«Pisa» heisst das Stichwort für das
angebliche Versagen unseres Schulsystems,
zumindest was das Lesen, das heisst das Textverständnis, der Schüler betrifft.
Die Studie über die Basis-Kompetenzen unserer Schüler im internationalen
Vergleich misst die Lesefähigkeit anhand von Gebrauchstexten – eine
Voraussetzung dessen, was man gemeinhin unter «Bildung» versteht. Die Studie
löst immer wieder eine breite, mitunter heftig geführte Diskussion über Sinn
und Unsinn der traditionellen Bildung aus. Dabei stehen sich zwei Auffassungen
diametral gegenüber: eine ältere Auffassung, welche die Bedeutung der
humanistischen Bildung betont und gleichzeitig die Gefährdung traditioneller
Lerninhalte beklagt, und eine neuere Auffassung, wonach sich die Bildung an
ihrem praktischen Nutzen messen lassen muss. Die Vertreter der letzteren gehen
teilweise so weit, dass sie nicht nur Griechisch, Latein und Goethes «Faust» im
Gymnasium für überflüssig halten, sondern selbst den traditionellen
Mathematikunterricht. Nach ihnen hat die Schule ganz allgemein zum Ziel, die
Schüler auf ein erfolgreiches berufliches Leben vorzubereiten.
Goethe oder Google: Wer erklärt die Welt? Thurgauer Zeitung, 16.1. von Mario Andreotti
Zwar ist es selbstverständlich, dass die
Schule praktische Fertigkeiten lehren soll:
Lesen, Schreiben, Rechnen, den Umgang mit PC und Internet. Entscheidend aber
ist, dass sie auch Ideale und Sinnzusammenhänge vermittelt, die allem
praktischen, individuellen Nutzen vorausgehen. Bis in die frühe Neuzeit waren
das die Werte der christlichen Lebensordnung. Auf sie folgte das humanistische,
an der griechisch-römischen Antike und den Klassikern der Nationalliteraturen
orientierte Bildungsideal – in Italien etwa Dante, Petrarca und Boccaccio, in
Deutschland Goethe und Schiller. Beide Leitkulturen hatten das gleiche Ziel:
den Zusammenhalt des Gemeinwesens zu sichern. So verstandene Bildung ist eine
Notwendigkeit, denn eine Gemeinschaft funktioniert nur, wenn ihre Mitglieder
sich verständigen können – und zwar nicht nur schlecht und recht, sondern
korrekt und differenziert. Sprachbeherrschung in Wort und Schrift ist die
Grundlage aller Bildung! Muss noch eigens betont werden, dass es hierzu keine
bessere Schule als die Literatur gibt? Dazu kommen als unverzichtbare
Forderung Kenntnisse der Geschichte. Ein demokratischer Staat kann nur von
Menschen gestaltet werden, welche die Bedingungen seiner Entstehung und seine
tragenden Kräfte kennen.
Bildung zielt aber nicht nur auf staatsbürgerliche
Pflichterfüllung, sondern ebenso sehr auf ein freieres,
reicheres und erfüllteres Leben. Und das sowohl «in Einsamkeit und Freiheit»,
wie Wilhelm von Humboldt formuliert hat, als auch im geselligen Kreis. Sie ist
kein Dekor, das man sich zulegt, nachdem man alles «Nützliche» erworben hat.

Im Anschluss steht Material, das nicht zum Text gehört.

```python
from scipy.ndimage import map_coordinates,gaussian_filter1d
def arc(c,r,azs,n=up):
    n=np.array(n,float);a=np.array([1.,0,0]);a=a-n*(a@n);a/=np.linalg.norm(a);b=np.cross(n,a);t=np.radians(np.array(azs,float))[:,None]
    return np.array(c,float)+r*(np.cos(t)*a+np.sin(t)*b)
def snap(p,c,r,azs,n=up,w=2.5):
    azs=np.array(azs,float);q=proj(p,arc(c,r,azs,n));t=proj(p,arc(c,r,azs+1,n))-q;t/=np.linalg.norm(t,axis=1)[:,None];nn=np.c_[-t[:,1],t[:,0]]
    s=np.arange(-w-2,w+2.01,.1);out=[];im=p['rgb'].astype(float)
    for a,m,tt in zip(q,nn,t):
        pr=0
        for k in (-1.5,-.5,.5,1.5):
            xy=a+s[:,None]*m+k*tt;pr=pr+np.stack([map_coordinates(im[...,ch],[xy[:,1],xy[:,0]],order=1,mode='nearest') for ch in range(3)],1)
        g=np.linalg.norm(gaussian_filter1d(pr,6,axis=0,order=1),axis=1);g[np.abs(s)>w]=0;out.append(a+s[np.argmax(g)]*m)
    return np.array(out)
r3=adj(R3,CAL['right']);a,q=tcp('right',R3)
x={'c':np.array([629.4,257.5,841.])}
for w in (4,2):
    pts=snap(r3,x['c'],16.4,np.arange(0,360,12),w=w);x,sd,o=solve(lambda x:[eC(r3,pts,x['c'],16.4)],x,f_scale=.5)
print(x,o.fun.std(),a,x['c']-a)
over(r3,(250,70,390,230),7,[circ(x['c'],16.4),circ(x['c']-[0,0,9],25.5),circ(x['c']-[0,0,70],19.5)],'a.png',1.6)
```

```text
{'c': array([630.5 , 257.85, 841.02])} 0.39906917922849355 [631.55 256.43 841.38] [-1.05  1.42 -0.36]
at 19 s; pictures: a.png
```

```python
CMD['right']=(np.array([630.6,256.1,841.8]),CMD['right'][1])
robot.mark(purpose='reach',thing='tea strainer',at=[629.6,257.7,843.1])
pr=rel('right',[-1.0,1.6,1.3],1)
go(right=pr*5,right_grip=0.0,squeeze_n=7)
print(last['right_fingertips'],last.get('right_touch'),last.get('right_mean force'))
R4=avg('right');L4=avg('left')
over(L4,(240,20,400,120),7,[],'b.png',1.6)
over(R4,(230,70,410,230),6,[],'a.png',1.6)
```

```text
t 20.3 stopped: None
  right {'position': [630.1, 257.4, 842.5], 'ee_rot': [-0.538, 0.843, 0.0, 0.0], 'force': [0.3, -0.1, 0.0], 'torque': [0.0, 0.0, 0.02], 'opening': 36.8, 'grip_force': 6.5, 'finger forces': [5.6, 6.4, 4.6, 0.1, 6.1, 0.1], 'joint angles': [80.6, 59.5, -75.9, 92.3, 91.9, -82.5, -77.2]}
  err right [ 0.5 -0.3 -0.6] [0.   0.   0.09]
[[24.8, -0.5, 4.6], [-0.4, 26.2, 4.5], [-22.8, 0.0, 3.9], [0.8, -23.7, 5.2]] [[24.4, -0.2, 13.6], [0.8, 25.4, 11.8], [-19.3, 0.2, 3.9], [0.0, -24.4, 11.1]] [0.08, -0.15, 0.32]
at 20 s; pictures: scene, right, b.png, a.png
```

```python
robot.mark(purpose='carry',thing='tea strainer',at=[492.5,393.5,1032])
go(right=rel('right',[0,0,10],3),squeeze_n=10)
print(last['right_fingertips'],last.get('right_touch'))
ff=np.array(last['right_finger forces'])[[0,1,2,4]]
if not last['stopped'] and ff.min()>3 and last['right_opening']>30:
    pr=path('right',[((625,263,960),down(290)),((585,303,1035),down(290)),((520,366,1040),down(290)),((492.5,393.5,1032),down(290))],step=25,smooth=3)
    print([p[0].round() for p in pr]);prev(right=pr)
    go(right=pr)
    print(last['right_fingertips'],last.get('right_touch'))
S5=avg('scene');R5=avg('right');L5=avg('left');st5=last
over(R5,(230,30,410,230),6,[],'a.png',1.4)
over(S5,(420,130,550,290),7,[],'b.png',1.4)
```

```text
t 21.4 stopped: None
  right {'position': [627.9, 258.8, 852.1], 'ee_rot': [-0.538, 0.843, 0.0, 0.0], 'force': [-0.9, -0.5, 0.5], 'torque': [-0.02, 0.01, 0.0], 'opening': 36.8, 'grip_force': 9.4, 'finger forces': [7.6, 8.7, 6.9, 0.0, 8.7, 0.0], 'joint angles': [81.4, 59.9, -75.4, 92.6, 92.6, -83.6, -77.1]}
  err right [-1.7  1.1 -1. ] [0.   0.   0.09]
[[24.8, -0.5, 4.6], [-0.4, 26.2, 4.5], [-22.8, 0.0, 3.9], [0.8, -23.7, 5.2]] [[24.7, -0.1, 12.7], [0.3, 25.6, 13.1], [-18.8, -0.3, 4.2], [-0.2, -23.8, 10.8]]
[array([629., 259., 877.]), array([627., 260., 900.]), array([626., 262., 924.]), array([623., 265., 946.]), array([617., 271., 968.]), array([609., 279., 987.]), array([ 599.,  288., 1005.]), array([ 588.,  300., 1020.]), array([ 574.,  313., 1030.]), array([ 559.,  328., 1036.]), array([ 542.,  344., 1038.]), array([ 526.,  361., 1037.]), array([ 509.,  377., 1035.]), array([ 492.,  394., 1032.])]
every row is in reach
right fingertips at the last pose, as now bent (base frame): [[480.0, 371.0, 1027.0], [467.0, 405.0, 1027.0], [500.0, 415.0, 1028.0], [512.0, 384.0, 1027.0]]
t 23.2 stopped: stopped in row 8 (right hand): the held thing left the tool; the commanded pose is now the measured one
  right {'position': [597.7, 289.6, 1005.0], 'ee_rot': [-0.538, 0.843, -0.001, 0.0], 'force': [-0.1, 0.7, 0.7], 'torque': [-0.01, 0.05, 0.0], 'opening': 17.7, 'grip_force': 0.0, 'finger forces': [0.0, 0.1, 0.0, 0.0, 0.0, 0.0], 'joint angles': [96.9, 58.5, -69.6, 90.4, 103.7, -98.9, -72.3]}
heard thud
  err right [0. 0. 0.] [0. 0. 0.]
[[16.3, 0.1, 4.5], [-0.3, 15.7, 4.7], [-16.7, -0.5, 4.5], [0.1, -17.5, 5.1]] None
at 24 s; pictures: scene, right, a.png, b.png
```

Sie ist die Basis, auf der alles andere ruht.
Bildung lässt sich nicht in der Hast
rascher Erledigung erwerben; sie ist mehr als fachliche Qualifikation
und «Fitsein für ...». Wer sich bildet, braucht Geduld und Selbstdisziplin,
ähnlich dem, der einen Sport ausübt oder ein Instrument erlernt. Doch er wird
belohnt: Homer und Dante, Shakespeare und Goethe, Proust und Döblin bringen ihm
unendlich viel mehr Freude und Einsicht als mindere, auf den ersten Blick
zugänglichere Autoren oder gar die Volksverblödungsmaschinerien der
Privatfernsehsender, denen die Menschen Tag und Nacht ausgesetzt sind. Die
Kultur ist ein Gewebe, in dem alles mit allem zusammenhängt. Motive der
griechischen oder germanischen Mythologie, des Volksmärchens oder der Bibel
begegnen uns in der Literatur wie in der Oper, im Sprechtheater, im Museum,
aber auch in tausend alltäglichen Dingen. Wohl dem, der sie entziffert; ihm
zeigt sich die Welt als ein vielschichtig lesbares Buch. Und damit erlebt er ein
Glück der Erkenntnis, das über jeden praktischen Nutzen weit hinausgeht.